Optimizing Round Robin Performance

To get the most out of round robin scheduling, consider these optimization strategies:

1. Optimal Time Quantum Selection: Too small increases overhead, too large defeats the purpose of round robin
2. Multi-level Feedback Queues: Combine round robin with priority scheduling
3. Adaptive Time Quantum: Adjust the time slice based on system load
4. Process Classification: Group processes with similar characteristics

Applications of Round Robin

Round robin scheduling finds applications in various systems:

• Operating Systems: Linux, Windows, and Unix-like systems use variants of round robin
• Network Packet Scheduling: Load balancers distribute network traffic
• Real-time Systems: When predictable response times are critical
• Shared Web Hosting: Allocating server resources among multiple websites

 

 

Frequently Asked Questions: Round Robin Scheduling Algorithm

Round Robin Algorithm in OS

What is the round robin algorithm in operating systems?

Round robin is a CPU scheduling algorithm where each process is assigned a fixed time slot in a cyclic way. It is designed to distribute CPU time fairly among all ready processes, giving each an equal opportunity to execute without any process monopolizing CPU resources.

Why is round robin scheduling popular in operating systems?

Round robin scheduling is popular because it provides fair CPU allocation, prevents process starvation, offers good response times for interactive processes, and is relatively simple to implement. It's particularly effective in time-sharing systems where multiple users need responsive access.

What are the main characteristics of round robin scheduling?

The key characteristics include:

• Preemptive scheduling
• Time-slice based execution (using a time quantum)
• FIFO queue for ready processes
• Cyclic process execution
• Equal priority for all processes (in basic implementation)

How does round robin differ from FCFS (First-Come-First-Served) scheduling?

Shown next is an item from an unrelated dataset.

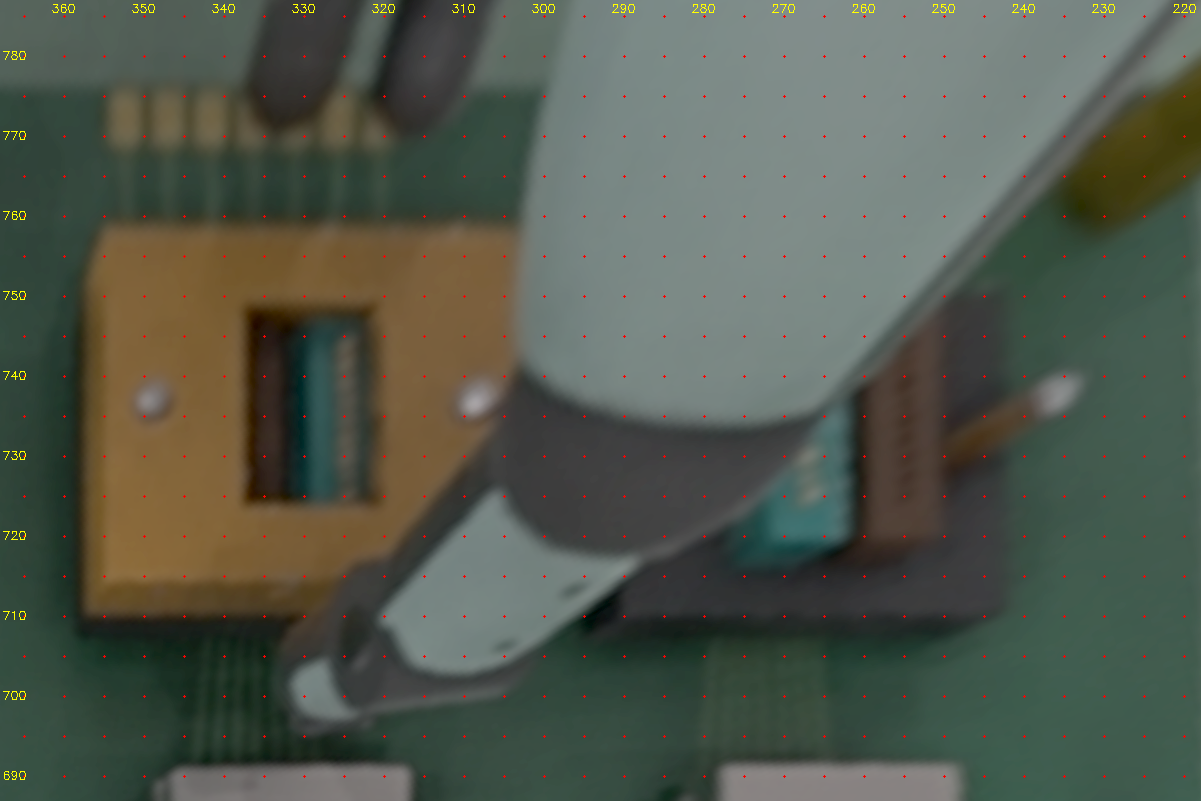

While FCFS executes processes to completion in the order they arrive, round robin allocates each process a small time slice and then moves to the next process. This prevents long processes from blocking shorter ones, reducing average waiting time in mixed workloads.

What are the disadvantages of round robin scheduling?

The main disadvantages include:

• Performance is highly dependent on time quantum selection
• High context switching overhead if time quantum is too small
• Can behave like FCFS if time quantum is too large
• Not ideal for processes with widely varying CPU burst times

Round Robin Scheduling Algorithm in OS

How does the time quantum affect round robin performance?

The time quantum significantly impacts performance:

• A small time quantum increases responsiveness but causes more context switches
• A large time quantum reduces overhead but can lead to poor response times for short processes
• The optimal time quantum balances these factors, typically ranging from 10-100 milliseconds in many systems

Which operating systems use round robin scheduling?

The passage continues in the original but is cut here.